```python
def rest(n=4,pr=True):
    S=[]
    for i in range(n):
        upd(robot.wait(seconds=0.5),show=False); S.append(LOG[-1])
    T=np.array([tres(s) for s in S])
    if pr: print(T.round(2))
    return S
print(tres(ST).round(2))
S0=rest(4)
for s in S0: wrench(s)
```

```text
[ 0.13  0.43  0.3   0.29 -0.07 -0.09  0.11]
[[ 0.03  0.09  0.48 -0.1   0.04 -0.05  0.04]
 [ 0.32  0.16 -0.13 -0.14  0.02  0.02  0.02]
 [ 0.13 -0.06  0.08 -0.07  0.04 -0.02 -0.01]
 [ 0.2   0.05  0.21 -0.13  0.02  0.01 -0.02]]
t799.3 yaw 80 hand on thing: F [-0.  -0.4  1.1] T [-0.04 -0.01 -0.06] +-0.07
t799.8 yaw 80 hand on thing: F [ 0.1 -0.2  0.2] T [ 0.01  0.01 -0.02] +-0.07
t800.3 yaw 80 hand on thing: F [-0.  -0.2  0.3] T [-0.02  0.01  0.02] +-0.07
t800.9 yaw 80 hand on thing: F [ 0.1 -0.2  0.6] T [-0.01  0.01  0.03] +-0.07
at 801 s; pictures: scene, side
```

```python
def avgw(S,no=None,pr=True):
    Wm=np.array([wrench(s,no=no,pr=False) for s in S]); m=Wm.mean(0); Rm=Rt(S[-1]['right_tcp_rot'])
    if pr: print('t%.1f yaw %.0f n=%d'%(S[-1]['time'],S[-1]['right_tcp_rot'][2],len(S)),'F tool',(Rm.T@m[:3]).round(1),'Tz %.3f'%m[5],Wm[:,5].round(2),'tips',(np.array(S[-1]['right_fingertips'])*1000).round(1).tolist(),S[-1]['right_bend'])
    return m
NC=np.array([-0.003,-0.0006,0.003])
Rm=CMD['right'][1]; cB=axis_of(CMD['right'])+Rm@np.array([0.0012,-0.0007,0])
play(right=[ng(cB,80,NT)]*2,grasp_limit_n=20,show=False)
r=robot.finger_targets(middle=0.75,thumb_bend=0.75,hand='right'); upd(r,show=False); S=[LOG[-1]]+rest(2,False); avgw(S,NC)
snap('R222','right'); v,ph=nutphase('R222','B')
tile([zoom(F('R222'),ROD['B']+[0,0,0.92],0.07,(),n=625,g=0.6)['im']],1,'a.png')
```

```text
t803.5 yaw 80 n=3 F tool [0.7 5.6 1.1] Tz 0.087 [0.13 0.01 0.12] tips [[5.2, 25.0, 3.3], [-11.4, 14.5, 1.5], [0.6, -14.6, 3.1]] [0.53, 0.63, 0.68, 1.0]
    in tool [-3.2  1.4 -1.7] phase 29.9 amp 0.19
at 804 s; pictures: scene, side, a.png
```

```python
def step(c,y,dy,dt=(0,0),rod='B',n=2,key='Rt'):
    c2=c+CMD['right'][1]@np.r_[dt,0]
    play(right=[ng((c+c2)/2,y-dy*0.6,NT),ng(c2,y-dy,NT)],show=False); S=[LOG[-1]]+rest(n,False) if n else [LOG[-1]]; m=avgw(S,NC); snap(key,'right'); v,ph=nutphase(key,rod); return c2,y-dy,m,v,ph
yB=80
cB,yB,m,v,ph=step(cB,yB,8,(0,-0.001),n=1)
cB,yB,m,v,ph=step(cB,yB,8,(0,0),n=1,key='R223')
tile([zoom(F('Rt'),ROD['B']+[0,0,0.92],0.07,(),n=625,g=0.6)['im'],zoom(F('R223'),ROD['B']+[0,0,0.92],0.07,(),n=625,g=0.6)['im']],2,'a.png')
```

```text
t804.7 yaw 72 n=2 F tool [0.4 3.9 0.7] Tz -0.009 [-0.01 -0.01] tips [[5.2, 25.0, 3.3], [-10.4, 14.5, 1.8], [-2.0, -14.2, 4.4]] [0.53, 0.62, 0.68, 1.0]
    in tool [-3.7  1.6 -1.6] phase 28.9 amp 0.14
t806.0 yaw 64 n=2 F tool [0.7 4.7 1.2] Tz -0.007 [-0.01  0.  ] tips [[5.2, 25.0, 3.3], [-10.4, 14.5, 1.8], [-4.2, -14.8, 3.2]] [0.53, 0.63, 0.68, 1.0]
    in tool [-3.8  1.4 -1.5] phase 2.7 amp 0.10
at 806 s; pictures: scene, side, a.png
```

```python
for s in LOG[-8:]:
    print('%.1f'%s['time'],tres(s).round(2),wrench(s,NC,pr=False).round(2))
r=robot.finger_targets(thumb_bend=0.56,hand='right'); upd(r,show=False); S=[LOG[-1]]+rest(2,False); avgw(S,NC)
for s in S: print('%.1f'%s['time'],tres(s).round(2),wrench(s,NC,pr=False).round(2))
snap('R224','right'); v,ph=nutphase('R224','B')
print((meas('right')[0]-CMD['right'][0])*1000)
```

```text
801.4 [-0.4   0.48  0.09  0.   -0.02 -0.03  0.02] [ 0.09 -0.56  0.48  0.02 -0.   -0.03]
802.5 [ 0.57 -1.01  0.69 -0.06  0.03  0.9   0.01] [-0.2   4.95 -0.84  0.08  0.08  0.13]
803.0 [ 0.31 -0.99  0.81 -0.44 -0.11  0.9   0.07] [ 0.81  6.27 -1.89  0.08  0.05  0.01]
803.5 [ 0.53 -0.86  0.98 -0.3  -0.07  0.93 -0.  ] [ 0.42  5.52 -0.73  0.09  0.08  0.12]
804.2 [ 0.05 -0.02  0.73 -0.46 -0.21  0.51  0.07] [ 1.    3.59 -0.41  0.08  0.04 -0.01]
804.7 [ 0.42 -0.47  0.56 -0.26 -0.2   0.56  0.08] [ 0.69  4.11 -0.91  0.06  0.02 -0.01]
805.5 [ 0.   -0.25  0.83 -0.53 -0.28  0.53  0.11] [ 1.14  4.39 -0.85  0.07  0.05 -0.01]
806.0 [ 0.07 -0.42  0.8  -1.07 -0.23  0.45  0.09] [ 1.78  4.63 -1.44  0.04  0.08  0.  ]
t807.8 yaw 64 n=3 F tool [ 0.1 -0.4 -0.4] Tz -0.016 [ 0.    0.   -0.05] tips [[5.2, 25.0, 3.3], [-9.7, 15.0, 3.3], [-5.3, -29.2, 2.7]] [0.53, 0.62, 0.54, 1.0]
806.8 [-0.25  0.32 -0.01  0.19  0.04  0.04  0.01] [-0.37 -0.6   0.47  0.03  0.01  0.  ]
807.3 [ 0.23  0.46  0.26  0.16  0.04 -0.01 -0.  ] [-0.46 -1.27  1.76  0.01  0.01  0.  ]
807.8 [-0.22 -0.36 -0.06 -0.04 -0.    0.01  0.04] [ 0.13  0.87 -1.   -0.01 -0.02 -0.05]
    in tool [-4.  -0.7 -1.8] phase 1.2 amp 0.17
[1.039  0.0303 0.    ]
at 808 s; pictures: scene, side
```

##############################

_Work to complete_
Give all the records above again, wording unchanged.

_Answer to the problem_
```python
def rest(n=4,pr=True):
    S=[]
    for i in range(n):
        upd(robot.wait(seconds=0.5),show=False); S.append(LOG[-1])
    T=np.array([tres(s) for s in S])
    if pr: print(T.round(2))
    return S
print(tres(ST).round(2))
S0=rest(4)
for s in S0: wrench(s)
```

```text
[ 0.13  0.43  0.3   0.29 -0.07 -0.09  0.11]
[[ 0.03  0.09  0.48 -0.1   0.04 -0.05  0.04]
 [ 0.32  0.16 -0.13 -0.14  0.02  0.02  0.02]
 [ 0.13 -0.06  0.08 -0.07  0.04 -0.02 -0.01]
 [ 0.2   0.05  0.21 -0.13  0.02  0.01 -0.02]]
t799.3 yaw 80 hand on thing: F [-0.  -0.4  1.1] T [-0.04 -0.01 -0.06] +-0.07
t799.8 yaw 80 hand on thing: F [ 0.1 -0.2  0.2] T [ 0.01  0.01 -0.02] +-0.07
t800.3 yaw 80 hand on thing: F [-0.  -0.2  0.3] T [-0.02  0.01  0.02] +-0.07
t800.9 yaw 80 hand on thing: F [ 0.1 -0.2  0.6] T [-0.01  0.01  0.03] +-0.07
at 801 s; pictures: scene, side
```

```python
def avgw(S,no=None,pr=True):
    Wm=np.array([wrench(s,no=no,pr=False) for s in S]); m=Wm.mean(0); Rm=Rt(S[-1]['right_tcp_rot'])
    if pr: print('t%.1f yaw %.0f n=%d'%(S[-1]['time'],S[-1]['right_tcp_rot'][2],len(S)),'F tool',(Rm.T@m[:3]).round(1),'Tz %.3f'%m[5],Wm[:,5].round(2),'tips',(np.array(S[-1]['right_fingertips'])*1000).round(1).tolist(),S[-1]['right_bend'])
    return m
NC=np.array([-0.003,-0.0006,0.003])
Rm=CMD['right'][1]; cB=axis_of(CMD['right'])+Rm@np.array([0.0012,-0.0007,0])
play(right=[ng(cB,80,NT)]*2,grasp_limit_n=20,show=False)
r=robot.finger_targets(middle=0.75,thumb_bend=0.75,hand='right'); upd(r,show=False); S=[LOG[-1]]+rest(2,False); avgw(S,NC)
snap('R222','right'); v,ph=nutphase('R222','B')
tile([zoom(F('R222'),ROD['B']+[0,0,0.92],0.07,(),n=625,g=0.6)['im']],1,'a.png')
```

```text
t803.5 yaw 80 n=3 F tool [0.7 5.6 1.1] Tz 0.087 [0.13 0.01 0.12] tips [[5.2, 25.0, 3.3], [-11.4, 14.5, 1.5], [0.6, -14.6, 3.1]] [0.53, 0.63, 0.68, 1.0]
    in tool [-3.2  1.4 -1.7] phase 29.9 amp 0.19
at 804 s; pictures: scene, side, a.png
```

```python
def step(c,y,dy,dt=(0,0),rod='B',n=2,key='Rt'):
    c2=c+CMD['right'][1]@np.r_[dt,0]
    play(right=[ng((c+c2)/2,y-dy*0.6,NT),ng(c2,y-dy,NT)],show=False); S=[LOG[-1]]+rest(n,False) if n else [LOG[-1]]; m=avgw(S,NC); snap(key,'right'); v,ph=nutphase(key,rod); return c2,y-dy,m,v,ph
yB=80
cB,yB,m,v,ph=step(cB,yB,8,(0,-0.001),n=1)
cB,yB,m,v,ph=step(cB,yB,8,(0,0),n=1,key='R223')
tile([zoom(F('Rt'),ROD['B']+[0,0,0.92],0.07,(),n=625,g=0.6)['im'],zoom(F('R223'),ROD['B']+[0,0,0.92],0.07,(),n=625,g=0.6)['im']],2,'a.png')
```

```text
t804.7 yaw 72 n=2 F tool [0.4 3.9 0.7] Tz -0.009 [-0.01 -0.01] tips [[5.2, 25.0, 3.3], [-10.4, 14.5, 1.8], [-2.0, -14.2, 4.4]] [0.53, 0.62, 0.68, 1.0]
    in tool [-3.7  1.6 -1.6] phase 28.9 amp 0.14
t806.0 yaw 64 n=2 F tool [0.7 4.7 1.2] Tz -0.007 [-0.01  0.  ] tips [[5.2, 25.0, 3.3], [-10.4, 14.5, 1.8], [-4.2, -14.8, 3.2]] [0.53, 0.63, 0.68, 1.0]
    in tool [-3.8  1.4 -1.5] phase 2.7 amp 0.10
at 806 s; pictures: scene, side, a.png
```

```python
for s in LOG[-8:]:
    print('%.1f'%s['time'],tres(s).round(2),wrench(s,NC,pr=False).round(2))
r=robot.finger_targets(thumb_bend=0.56,hand='right'); upd(r,show=False); S=[LOG[-1]]+rest(2,False); avgw(S,NC)
for s in S: print('%.1f'%s['time'],tres(s).round(2),wrench(s,NC,pr=False).round(2))
snap('R224','right'); v,ph=nutphase('R224','B')
print((meas('right')[0]-CMD['right'][0])*1000)
```

```text
801.4 [-0.4   0.48  0.09  0.   -0.02 -0.03  0.02] [ 0.09 -0.56  0.48  0.02 -0.   -0.03]
802.5 [ 0.57 -1.01  0.69 -0.06  0.03  0.9   0.01] [-0.2   4.95 -0.84  0.08  0.08  0.13]
803.0 [ 0.31 -0.99  0.81 -0.44 -0.11  0.9   0.07] [ 0.81  6.27 -1.89  0.08  0.05  0.01]
803.5 [ 0.53 -0.86  0.98 -0.3  -0.07  0.93 -0.  ] [ 0.42  5.52 -0.73  0.09  0.08  0.12]
804.2 [ 0.05 -0.02  0.73 -0.46 -0.21  0.51  0.07] [ 1.    3.59 -0.41  0.08  0.04 -0.01]
804.7 [ 0.42 -0.47  0.56 -0.26 -0.2   0.56  0.08] [ 0.69  4.11 -0.91  0.06  0.02 -0.01]
805.5 [ 0.   -0.25  0.83 -0.53 -0.28  0.53  0.11] [ 1.14  4.39 -0.85  0.07  0.05 -0.01]
806.0 [ 0.07 -0.42  0.8  -1.07 -0.23  0.45  0.09] [ 1.78  4.63 -1.44  0.04  0.08  0.  ]
t807.8 yaw 64 n=3 F tool [ 0.1 -0.4 -0.4] Tz -0.016 [ 0.    0.   -0.05] tips [[5.2, 25.0, 3.3], [-9.7, 15.0, 3.3], [-5.3, -29.2, 2.7]] [0.53, 0.62, 0.54, 1.0]
806.8 [-0.25  0.32 -0.01  0.19  0.04  0.04  0.01] [-0.37 -0.6   0.47  0.03  0.01  0.  ]
807.3 [ 0.23  0.46  0.26  0.16  0.04 -0.01 -0.  ] [-0.46 -1.27  1.76  0.01  0.01  0.  ]
807.8 [-0.22 -0.36 -0.06 -0.04 -0.    0.01  0.04] [ 0.13  0.87 -1.   -0.01 -0.02 -0.05]
    in tool [-4.  -0.7 -1.8] phase 1.2 amp 0.17
[1.039  0.0303 0.    ]
at 808 s; pictures: scene, side
```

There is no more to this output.